It is well established that when a Dispositional order is entered upon dissolution of a marriage, it must be equitable. (In re Marriage of Aschwanden (1980), 82 Ill. 2d 31, 411 N.E.2d 238; In re Marriage of Goforth (1984), 121 Ill. App. 3d 673, 459 N.E.2d 1374.) Section 503(c) of the Illinois Marriage and Dissolution of Marriage Act (Ill. Rev. Stat. 1985, ch. 40, par. 503(c)) (Act) incorporates a partnership theory of marriage, and thus an order disposing of the parties' property should recognize and compensate each party for his or her contribution to the marriage. (In re Marriage of Goforth (1984), 121 Ill. App. 3d 673, 459 N.E.2d 1374.) An important objective to be reached by the trial court in entering such an order is to place the parties in a position from which they can begin anew, in addition to providing adequate support for the children. (In re Marriage of Lee (1979), 78 Ill.

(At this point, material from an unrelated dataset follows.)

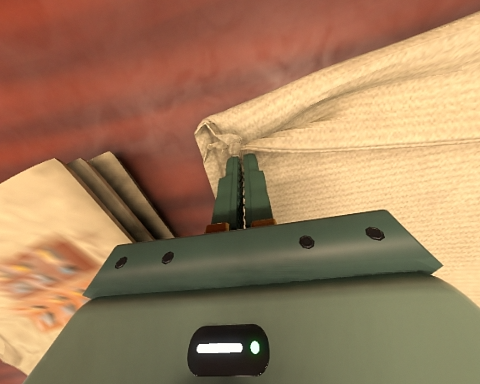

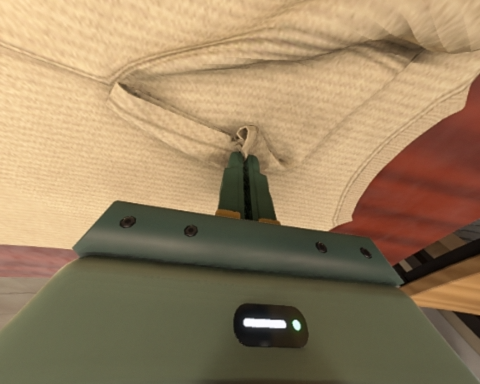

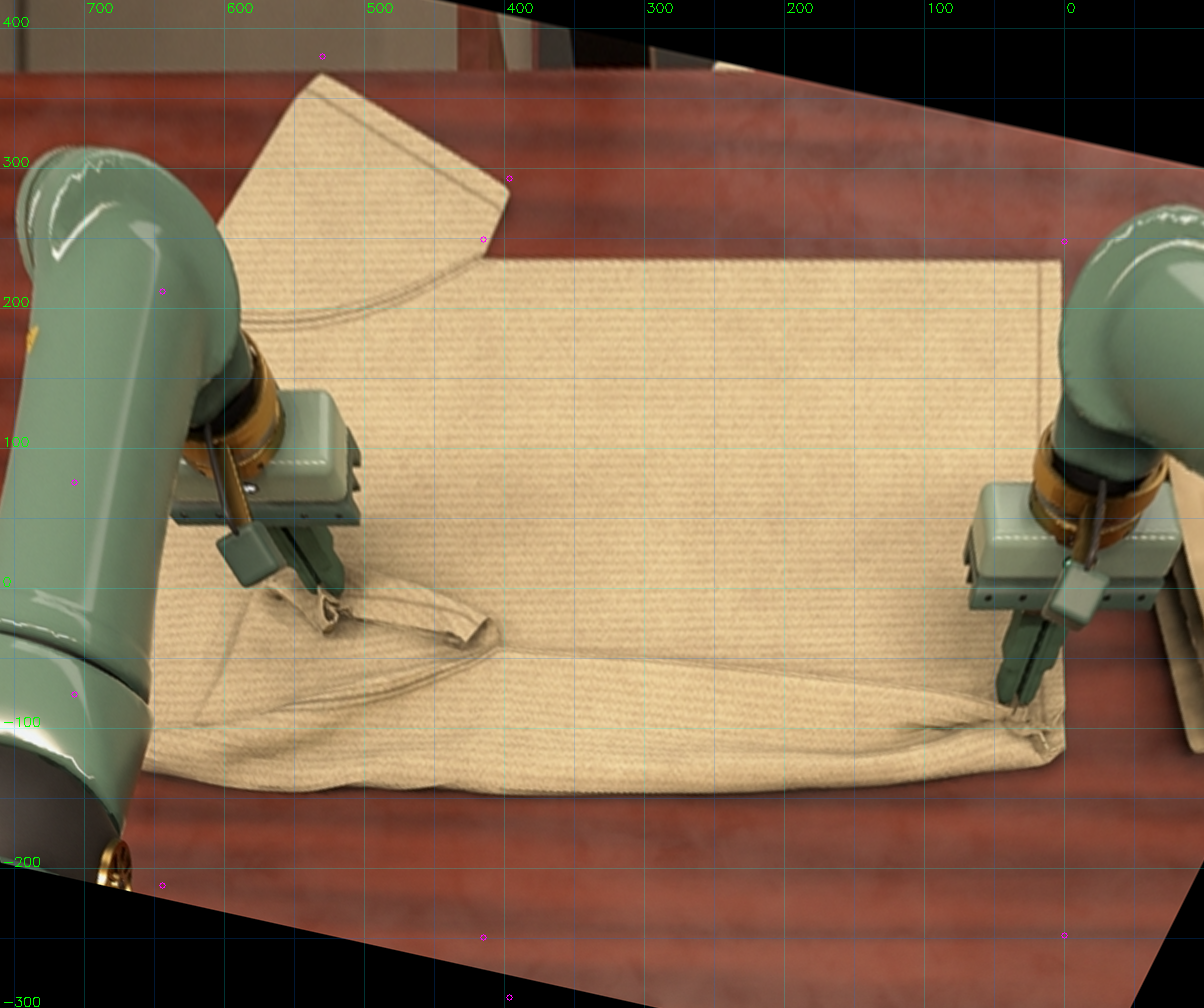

App. 3d 1123, 398 N.E.2d 126.) The trial court's decision will not be disturbed absent an abuse of discretion. In re Marriage of Los (1985), 136 Ill. App. 3d 26, 482 N.E.2d 1022.

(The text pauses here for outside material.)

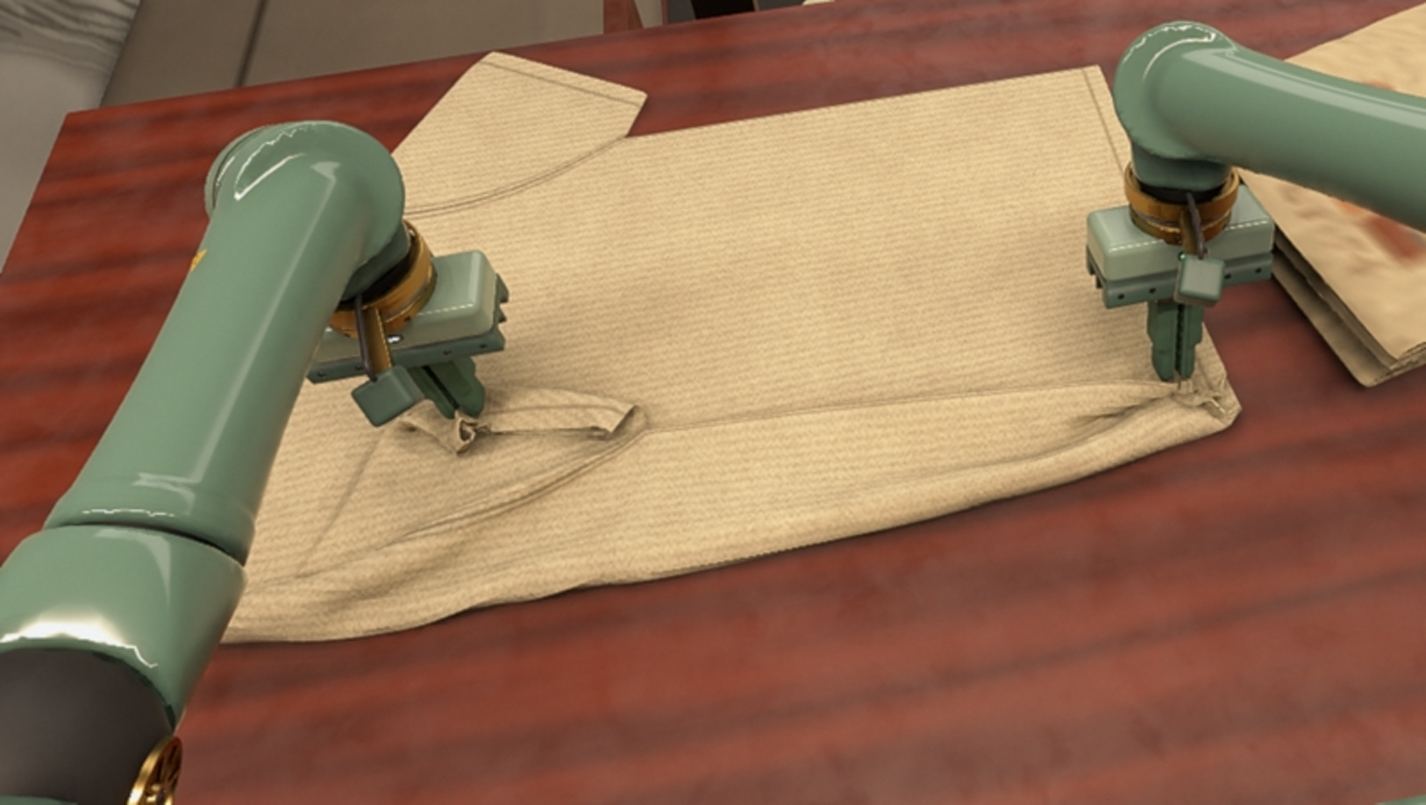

Here, the trial court clearly abused its discretion in distributing the marital property and debts between the parties. The trial court awarded petitioner assets worth $168,900, including the marital home, while awarding respondent only $37,390 of assets and requiring him to assume virtually all of the marital debts, totalling nearly $63,000. In addition, respondent is required to pay under the dissolution order $57,500 in attorney fees, $832-per-month maintenance, and college expenses for four years for the parties' two children. Viewing these debts and expenses in light of respondent's current financial condition, respondent cannot possibly meet his own personal obligations, including overdue tax obligations and substantial loan payments. By distributing the marital property and debts in such an inequitable manner, the trial court did not put respondent in a position from which he could start anew, thus violating the principles discussed above. While there ...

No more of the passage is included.